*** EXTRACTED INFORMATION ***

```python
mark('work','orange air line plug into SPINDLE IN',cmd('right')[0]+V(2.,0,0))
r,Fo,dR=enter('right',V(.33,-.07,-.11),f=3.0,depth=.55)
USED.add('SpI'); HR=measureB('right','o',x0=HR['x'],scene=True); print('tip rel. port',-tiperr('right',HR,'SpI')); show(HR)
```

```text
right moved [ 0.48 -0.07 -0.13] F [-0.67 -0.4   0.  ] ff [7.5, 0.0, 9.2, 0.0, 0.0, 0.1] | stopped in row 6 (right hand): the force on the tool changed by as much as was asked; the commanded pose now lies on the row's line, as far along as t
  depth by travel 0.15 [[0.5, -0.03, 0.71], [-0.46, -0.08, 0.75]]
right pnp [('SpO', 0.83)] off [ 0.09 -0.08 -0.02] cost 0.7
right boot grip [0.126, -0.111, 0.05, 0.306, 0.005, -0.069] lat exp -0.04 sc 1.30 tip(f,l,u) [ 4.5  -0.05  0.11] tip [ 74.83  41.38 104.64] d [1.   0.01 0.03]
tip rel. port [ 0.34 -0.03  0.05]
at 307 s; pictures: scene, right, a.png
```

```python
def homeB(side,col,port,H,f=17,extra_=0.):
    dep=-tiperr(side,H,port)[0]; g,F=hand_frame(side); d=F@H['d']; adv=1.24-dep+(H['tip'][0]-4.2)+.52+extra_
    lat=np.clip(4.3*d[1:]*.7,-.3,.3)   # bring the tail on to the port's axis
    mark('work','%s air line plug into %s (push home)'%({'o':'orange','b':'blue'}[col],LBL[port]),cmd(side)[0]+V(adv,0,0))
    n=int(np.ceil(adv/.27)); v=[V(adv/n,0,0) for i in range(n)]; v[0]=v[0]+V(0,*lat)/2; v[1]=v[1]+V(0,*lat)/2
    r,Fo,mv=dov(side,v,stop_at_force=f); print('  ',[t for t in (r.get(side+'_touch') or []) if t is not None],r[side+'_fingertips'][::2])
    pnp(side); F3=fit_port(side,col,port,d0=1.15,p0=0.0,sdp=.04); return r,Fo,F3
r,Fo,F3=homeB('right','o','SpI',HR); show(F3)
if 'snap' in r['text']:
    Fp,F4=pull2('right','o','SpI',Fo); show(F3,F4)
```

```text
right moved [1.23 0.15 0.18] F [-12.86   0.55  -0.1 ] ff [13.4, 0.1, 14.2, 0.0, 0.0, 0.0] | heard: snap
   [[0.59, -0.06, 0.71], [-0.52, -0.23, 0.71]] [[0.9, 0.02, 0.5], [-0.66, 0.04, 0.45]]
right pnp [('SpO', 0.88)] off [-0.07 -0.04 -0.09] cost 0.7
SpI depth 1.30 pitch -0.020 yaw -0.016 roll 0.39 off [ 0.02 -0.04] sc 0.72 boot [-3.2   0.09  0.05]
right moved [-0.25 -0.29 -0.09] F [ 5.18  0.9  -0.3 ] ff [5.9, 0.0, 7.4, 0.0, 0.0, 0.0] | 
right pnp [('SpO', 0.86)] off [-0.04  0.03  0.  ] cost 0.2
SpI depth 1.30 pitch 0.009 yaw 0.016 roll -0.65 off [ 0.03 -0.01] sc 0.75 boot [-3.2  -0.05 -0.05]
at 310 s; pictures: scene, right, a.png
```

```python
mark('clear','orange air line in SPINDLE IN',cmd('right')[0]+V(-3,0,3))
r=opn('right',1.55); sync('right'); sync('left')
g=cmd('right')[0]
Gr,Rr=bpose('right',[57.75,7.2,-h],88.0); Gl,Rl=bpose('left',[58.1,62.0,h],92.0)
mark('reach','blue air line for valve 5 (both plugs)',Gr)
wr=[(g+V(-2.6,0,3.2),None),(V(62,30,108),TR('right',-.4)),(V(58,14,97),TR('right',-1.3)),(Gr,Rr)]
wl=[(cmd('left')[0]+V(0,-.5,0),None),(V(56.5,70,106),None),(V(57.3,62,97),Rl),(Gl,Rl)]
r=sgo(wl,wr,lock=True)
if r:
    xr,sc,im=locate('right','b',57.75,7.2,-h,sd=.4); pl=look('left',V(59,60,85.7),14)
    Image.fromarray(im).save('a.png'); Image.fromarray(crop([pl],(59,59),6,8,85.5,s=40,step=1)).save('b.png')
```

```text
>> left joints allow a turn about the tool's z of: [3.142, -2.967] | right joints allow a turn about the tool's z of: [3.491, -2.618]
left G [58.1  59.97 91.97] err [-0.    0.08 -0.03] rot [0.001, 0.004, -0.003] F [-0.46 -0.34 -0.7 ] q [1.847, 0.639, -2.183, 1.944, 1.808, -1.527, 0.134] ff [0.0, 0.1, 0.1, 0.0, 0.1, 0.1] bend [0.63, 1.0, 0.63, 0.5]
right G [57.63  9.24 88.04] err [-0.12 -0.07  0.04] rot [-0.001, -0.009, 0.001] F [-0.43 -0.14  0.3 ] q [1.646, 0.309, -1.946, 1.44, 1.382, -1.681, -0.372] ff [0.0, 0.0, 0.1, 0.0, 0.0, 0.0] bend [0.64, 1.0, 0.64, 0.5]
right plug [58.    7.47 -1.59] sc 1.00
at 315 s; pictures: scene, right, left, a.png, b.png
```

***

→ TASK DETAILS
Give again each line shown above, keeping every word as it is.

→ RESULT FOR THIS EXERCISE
```python
mark('work','orange air line plug into SPINDLE IN',cmd('right')[0]+V(2.,0,0))
r,Fo,dR=enter('right',V(.33,-.07,-.11),f=3.0,depth=.55)
USED.add('SpI'); HR=measureB('right','o',x0=HR['x'],scene=True); print('tip rel. port',-tiperr('right',HR,'SpI')); show(HR)
```

```text
right moved [ 0.48 -0.07 -0.13] F [-0.67 -0.4   0.  ] ff [7.5, 0.0, 9.2, 0.0, 0.0, 0.1] | stopped in row 6 (right hand): the force on the tool changed by as much as was asked; the commanded pose now lies on the row's line, as far along as t
  depth by travel 0.15 [[0.5, -0.03, 0.71], [-0.46, -0.08, 0.75]]
right pnp [('SpO', 0.83)] off [ 0.09 -0.08 -0.02] cost 0.7
right boot grip [0.126, -0.111, 0.05, 0.306, 0.005, -0.069] lat exp -0.04 sc 1.30 tip(f,l,u) [ 4.5  -0.05  0.11] tip [ 74.83  41.38 104.64] d [1.   0.01 0.03]
tip rel. port [ 0.34 -0.03  0.05]
at 307 s; pictures: scene, right, a.png
```

```python
def homeB(side,col,port,H,f=17,extra_=0.):
    dep=-tiperr(side,H,port)[0]; g,F=hand_frame(side); d=F@H['d']; adv=1.24-dep+(H['tip'][0]-4.2)+.52+extra_
    lat=np.clip(4.3*d[1:]*.7,-.3,.3)   # bring the tail on to the port's axis
    mark('work','%s air line plug into %s (push home)'%({'o':'orange','b':'blue'}[col],LBL[port]),cmd(side)[0]+V(adv,0,0))
    n=int(np.ceil(adv/.27)); v=[V(adv/n,0,0) for i in range(n)]; v[0]=v[0]+V(0,*lat)/2; v[1]=v[1]+V(0,*lat)/2
    r,Fo,mv=dov(side,v,stop_at_force=f); print('  ',[t for t in (r.get(side+'_touch') or []) if t is not None],r[side+'_fingertips'][::2])
    pnp(side); F3=fit_port(side,col,port,d0=1.15,p0=0.0,sdp=.04); return r,Fo,F3
r,Fo,F3=homeB('right','o','SpI',HR); show(F3)
if 'snap' in r['text']:
    Fp,F4=pull2('right','o','SpI',Fo); show(F3,F4)
```

```text
right moved [1.23 0.15 0.18] F [-12.86   0.55  -0.1 ] ff [13.4, 0.1, 14.2, 0.0, 0.0, 0.0] | heard: snap
   [[0.59, -0.06, 0.71], [-0.52, -0.23, 0.71]] [[0.9, 0.02, 0.5], [-0.66, 0.04, 0.45]]
right pnp [('SpO', 0.88)] off [-0.07 -0.04 -0.09] cost 0.7
SpI depth 1.30 pitch -0.020 yaw -0.016 roll 0.39 off [ 0.02 -0.04] sc 0.72 boot [-3.2   0.09  0.05]
right moved [-0.25 -0.29 -0.09] F [ 5.18  0.9  -0.3 ] ff [5.9, 0.0, 7.4, 0.0, 0.0, 0.0] | 
right pnp [('SpO', 0.86)] off [-0.04  0.03  0.  ] cost 0.2
SpI depth 1.30 pitch 0.009 yaw 0.016 roll -0.65 off [ 0.03 -0.01] sc 0.75 boot [-3.2  -0.05 -0.05]
at 310 s; pictures: scene, right, a.png
```

```python
mark('clear','orange air line in SPINDLE IN',cmd('right')[0]+V(-3,0,3))
r=opn('right',1.55); sync('right'); sync('left')
g=cmd('right')[0]
Gr,Rr=bpose('right',[57.75,7.2,-h],88.0); Gl,Rl=bpose('left',[58.1,62.0,h],92.0)
mark('reach','blue air line for valve 5 (both plugs)',Gr)
wr=[(g+V(-2.6,0,3.2),None),(V(62,30,108),TR('right',-.4)),(V(58,14,97),TR('right',-1.3)),(Gr,Rr)]
wl=[(cmd('left')[0]+V(0,-.5,0),None),(V(56.5,70,106),None),(V(57.3,62,97),Rl),(Gl,Rl)]
r=sgo(wl,wr,lock=True)
if r:
    xr,sc,im=locate('right','b',57.75,7.2,-h,sd=.4); pl=look('left',V(59,60,85.7),14)
    Image.fromarray(im).save('a.png'); Image.fromarray(crop([pl],(59,59),6,8,85.5,s=40,step=1)).save('b.png')
```

```text
>> left joints allow a turn about the tool's z of: [3.142, -2.967] | right joints allow a turn about the tool's z of: [3.491, -2.618]
left G [58.1  59.97 91.97] err [-0.    0.08 -0.03] rot [0.001, 0.004, -0.003] F [-0.46 -0.34 -0.7 ] q [1.847, 0.639, -2.183, 1.944, 1.808, -1.527, 0.134] ff [0.0, 0.1, 0.1, 0.0, 0.1, 0.1] bend [0.63, 1.0, 0.63, 0.5]
right G [57.63  9.24 88.04] err [-0.12 -0.07  0.04] rot [-0.001, -0.009, 0.001] F [-0.43 -0.14  0.3 ] q [1.646, 0.309, -1.946, 1.44, 1.382, -1.681, -0.372] ff [0.0, 0.0, 0.1, 0.0, 0.0, 0.0] bend [0.64, 1.0, 0.64, 0.5]
right plug [58.    7.47 -1.59] sc 1.00
at 315 s; pictures: scene, right, left, a.png, b.png
```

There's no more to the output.